When his mouth brushed against her collarbone, tongue flicking out against the pulse at the base of her neck, she believed him.
- - - - - - - - - - - - - - - - - - - - - - - - -
He didn’t want a big production, protesting when Charlotte scratched his belly and sang ‘happy birthday’ with an off-key warble that made Dean whine about his eardrums bursting from the pressure, but he didn’t complain when she rolled him onto his back. Her mouth trailed down his chest and Dean shivered when the tracks of her hair followed in its wake. His breath hitched when she got to ‘dear Dean’ and licked the hollow where his hip curved into his thigh, hands fisted in her hair when she finished with one tiny kiss and a ‘to you’ tacked onto the end.
She didn’t complain, either, when Dean’s hand followed one white scar between her thighs. Charlotte’s back arched as his fingers flicked against her clit. “Happy birthday to me,” he murmured into her neck. She wanted to stay tangled with him, warm underneath her comforter - pulse to pulse while they rocked together and tiny little moans bubbled out of her with every thrust, sweat-slick skin sliding across goose bumps while her fingers scratched down his back and he whispered ‘Charlotte’ like she was a holy thing.
But Rich and everyone else in Dean’s kick-boxing club had their own plans.
And she was an accomplice.
Dean thought they were going to Rich and Andrea’s apartment for a dinner party, goddamn fancy food that they were all too freaking young to eat. Dinner was actually five different kinds of pizza - every single flavor was something that Dean said was his favorite - and enough snacks to feed a small army. The party was Rich’s collection of Sleepaway Camp and presents sitting off to the side of the couch, wrapped in everything from brown paper bags to left-over Christmas wrapping paper.
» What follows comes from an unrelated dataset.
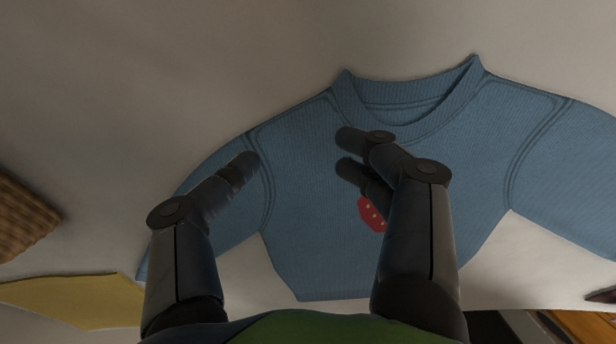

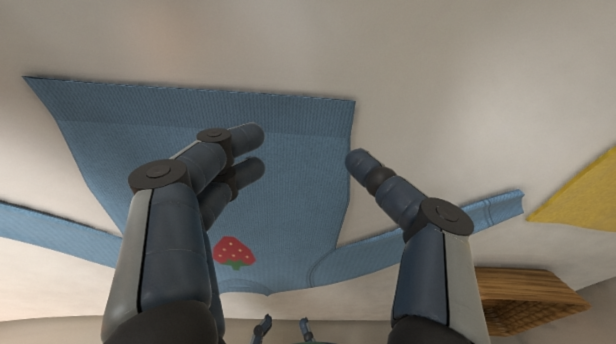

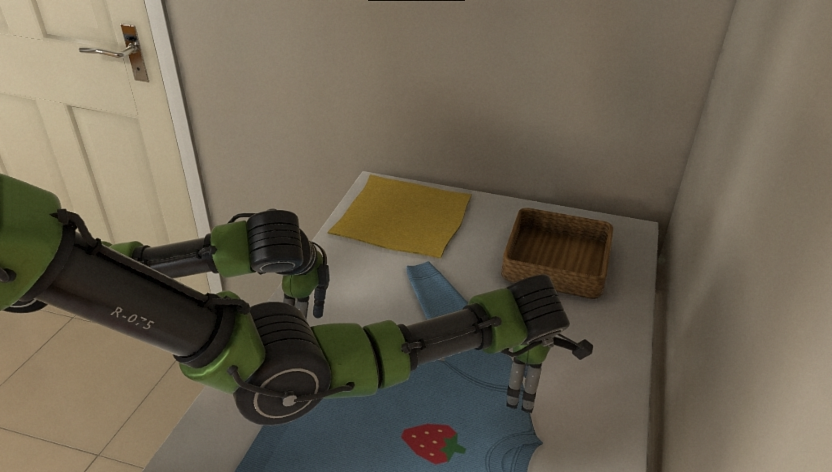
His friends popped out from behind chairs and couches and other rooms in the apartment the moment Rich led them into the living room, a cacophony of voices and happy faces.
“Surprise!”
“I’m taking each one of you out,” Dean mumbled, scratching underneath his ear.
Rich snorted. “You can put your money where your mouth is tomorrow, Winchester.” He picked up a can of soda out of an ice bucket and tossed it towards Dean. “Now shut up and sit down.”
Dean snatched the can in mid-air before he pulled Charlotte down to the floor next to him, both of them leaning up against the couch while he slipped an arm around her shoulders. He chuckled when Jinks, Rich’s scruffy tabby cat, took up residence on Charlotte’s lap and kneaded her belly with a purr that vibrated through both of them. The cat hissed and ran across the room when Dean flipped open the tab on his soda and Dr. Pepper sprayed all three of them.
“Shit.” Dean wiped his hand on his jeans, watching soda drip down the can. “You okay?”
“Turnabout is fair play, right?” Charlotte giggled when Dean’s mouth quirked up. “The way I see it, we’re not even until you vom - ” He started kissing her, tongue darting past her lips, and she entangled her fingers in his hair despite the slow burn creeping up her cheeks when popcorn started pelting her arms. “Just make sure they’re not the purple boots,” she whispered against his lips. “Jimmy gave me those for Christmas.”
“Are you two going to watch the movie or not?” Vic demanded.
“Don’t get your panties in a bunch,” Dean retorted. “It’s my goddamn birthday, dude.” He swallowed what was left of his Dr. Pepper, burping as he threw the can into a nearby garbage can. “Where the hell is the remote?”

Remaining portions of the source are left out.